The trachea begins at the inferior end of the larynx in the base of the neck. It is located along the body’s midline, anterior to the esophagus and just deep to the skin, so that it is possible to feel the larynx through the skin of the neck. From its origin at the larynx, the trachea extends inferiorly into the thorax posterior to the sternum. In the thorax, the trachea ends where it splits into the left and right bronchi, which continue onward toward the lungs.
Viewed in cross section, the trachea is about one inch (2.6 cm) in diameter. It has a thin, membranous wall with C-shaped rings of cartilage embedded into it. Between sixteen and twenty cartilage rings are stacked along the length of the trachea, with narrow membranous regions spaced between the cartilage rings. The open ends of the cartilage rings face the posterior of the trachea near the esophagus.
Four layers of tissues make up the walls of the trachea:
- The mucosa is the innermost layer and consists of ciliated pseudostratified columnar epithelium with many goblet cells. Goblet cells produce sticky mucus to coat the inner lining of the trachea and catch any debris present in inhaled air before it reaches the lungs. On the surface of the columnar cells, long, hair-like cilia beat together to push mucous away from the lungs like a microscopic conveyor belt. Mucus from the trachea, along with any trapped contaminants, makes its way to the larynx, where it is either expelled during coughing or swallowed and digested in the stomach.

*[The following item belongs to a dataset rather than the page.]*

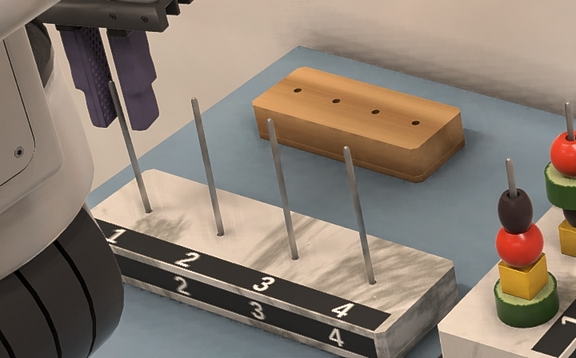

- Deep to the mucosa is the submucosa layer, which is made of areolar connective tissue containing blood vessels and nervous tissue. Many collagen, elastin and reticular protein fibers give soft support and elasticity to the wall of the trachea, while blood vessels and nerves support the other layers of the tracheal wall. Longitudinal smooth muscle fibers are present in the posterior trachea between the ends of the cartilage rings. This smooth muscle tissue allows the trachea to adjust its diameter as needed.

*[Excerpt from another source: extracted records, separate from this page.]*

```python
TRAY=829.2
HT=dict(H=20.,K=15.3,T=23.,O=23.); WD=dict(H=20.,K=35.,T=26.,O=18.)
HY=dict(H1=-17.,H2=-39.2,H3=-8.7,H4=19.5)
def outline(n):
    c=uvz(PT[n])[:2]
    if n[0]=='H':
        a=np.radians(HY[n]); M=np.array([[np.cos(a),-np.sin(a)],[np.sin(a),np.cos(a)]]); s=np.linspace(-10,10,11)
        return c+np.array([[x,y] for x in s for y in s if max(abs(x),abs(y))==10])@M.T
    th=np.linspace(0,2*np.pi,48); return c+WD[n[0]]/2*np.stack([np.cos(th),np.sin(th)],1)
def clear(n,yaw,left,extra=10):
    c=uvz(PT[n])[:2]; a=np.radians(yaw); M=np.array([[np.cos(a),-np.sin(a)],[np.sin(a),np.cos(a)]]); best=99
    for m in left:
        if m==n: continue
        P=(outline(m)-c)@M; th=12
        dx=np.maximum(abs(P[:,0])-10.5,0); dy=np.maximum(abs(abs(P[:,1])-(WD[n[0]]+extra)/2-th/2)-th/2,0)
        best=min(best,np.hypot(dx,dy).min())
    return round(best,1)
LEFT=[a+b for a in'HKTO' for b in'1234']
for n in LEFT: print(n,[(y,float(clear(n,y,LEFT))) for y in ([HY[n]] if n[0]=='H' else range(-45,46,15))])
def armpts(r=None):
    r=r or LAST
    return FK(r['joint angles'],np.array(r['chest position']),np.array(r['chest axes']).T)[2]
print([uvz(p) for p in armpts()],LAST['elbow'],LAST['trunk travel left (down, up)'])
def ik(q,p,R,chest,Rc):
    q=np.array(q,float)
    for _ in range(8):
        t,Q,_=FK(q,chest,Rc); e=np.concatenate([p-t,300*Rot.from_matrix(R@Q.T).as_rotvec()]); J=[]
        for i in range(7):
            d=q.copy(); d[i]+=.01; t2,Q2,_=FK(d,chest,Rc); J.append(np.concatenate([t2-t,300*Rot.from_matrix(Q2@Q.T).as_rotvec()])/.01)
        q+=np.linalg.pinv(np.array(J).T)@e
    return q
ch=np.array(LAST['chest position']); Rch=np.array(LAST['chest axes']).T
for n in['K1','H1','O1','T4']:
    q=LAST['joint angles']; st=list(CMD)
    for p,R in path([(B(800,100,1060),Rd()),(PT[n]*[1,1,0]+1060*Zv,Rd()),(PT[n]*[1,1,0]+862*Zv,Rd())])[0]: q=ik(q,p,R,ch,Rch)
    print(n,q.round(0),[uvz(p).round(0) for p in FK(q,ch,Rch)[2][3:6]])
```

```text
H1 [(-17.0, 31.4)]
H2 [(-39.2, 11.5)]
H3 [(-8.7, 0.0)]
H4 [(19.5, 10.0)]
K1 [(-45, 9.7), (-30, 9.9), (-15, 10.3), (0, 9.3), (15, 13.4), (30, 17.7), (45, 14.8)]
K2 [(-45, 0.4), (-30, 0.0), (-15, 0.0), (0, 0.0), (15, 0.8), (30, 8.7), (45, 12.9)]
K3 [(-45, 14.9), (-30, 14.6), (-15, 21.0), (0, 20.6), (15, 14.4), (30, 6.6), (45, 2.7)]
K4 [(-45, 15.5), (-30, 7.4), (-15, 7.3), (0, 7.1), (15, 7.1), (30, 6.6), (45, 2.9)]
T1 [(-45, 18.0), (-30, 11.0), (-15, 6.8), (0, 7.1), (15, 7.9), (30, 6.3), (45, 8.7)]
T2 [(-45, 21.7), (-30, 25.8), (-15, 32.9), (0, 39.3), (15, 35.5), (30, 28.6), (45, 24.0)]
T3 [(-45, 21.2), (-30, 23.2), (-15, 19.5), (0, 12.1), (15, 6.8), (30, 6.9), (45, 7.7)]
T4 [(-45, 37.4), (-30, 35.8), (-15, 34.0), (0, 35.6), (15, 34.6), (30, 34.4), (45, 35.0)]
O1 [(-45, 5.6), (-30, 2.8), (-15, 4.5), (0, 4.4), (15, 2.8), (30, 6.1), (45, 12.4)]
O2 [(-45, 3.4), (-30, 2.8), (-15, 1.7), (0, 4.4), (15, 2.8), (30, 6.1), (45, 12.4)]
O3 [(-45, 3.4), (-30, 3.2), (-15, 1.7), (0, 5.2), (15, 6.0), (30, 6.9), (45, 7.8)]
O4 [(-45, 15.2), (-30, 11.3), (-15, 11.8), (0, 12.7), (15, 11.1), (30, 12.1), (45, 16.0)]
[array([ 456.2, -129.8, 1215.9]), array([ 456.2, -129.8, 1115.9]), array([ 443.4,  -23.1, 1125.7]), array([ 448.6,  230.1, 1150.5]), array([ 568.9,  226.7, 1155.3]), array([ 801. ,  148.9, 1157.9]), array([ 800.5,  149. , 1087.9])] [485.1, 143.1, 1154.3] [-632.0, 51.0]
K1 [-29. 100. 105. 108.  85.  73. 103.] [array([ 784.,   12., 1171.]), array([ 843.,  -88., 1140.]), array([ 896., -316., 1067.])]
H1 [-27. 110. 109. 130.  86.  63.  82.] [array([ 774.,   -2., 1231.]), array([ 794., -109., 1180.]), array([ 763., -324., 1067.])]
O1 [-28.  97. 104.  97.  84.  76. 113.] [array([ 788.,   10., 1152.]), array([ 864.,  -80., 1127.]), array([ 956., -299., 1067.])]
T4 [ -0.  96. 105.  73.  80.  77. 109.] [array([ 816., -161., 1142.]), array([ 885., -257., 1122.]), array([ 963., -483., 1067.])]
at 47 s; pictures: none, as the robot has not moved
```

- Surrounding the submucosa is a layer of hyaline cartilage that forms the supportive rings of the trachea. Hyaline provides a strong, yet flexible structure that maintains an open airway and is resistant to external stresses.
- The outermost layer of the trachea is the adventitia, a layer of areolar connective tissue that loosely anchors the trachea to the surrounding soft tissues.
While the trachea plays a vital role as a passive air passageway, it also performs several other important functions as well. The trachealis muscle in the posterior wall allows the trachea to contract and reduce its diameter, which makes coughs more forceful and productive. During the process of swallowing food, the esophagus expands into the space normally occupied by the trachea. The incomplete cartilage rings of the trachea allow it to narrow and permit the esophagus to expand into its space. Finally, the loose connection of the adventitia allows the trachea to move within the neck and thorax, aiding the lungs in their expansion and contraction during breathing.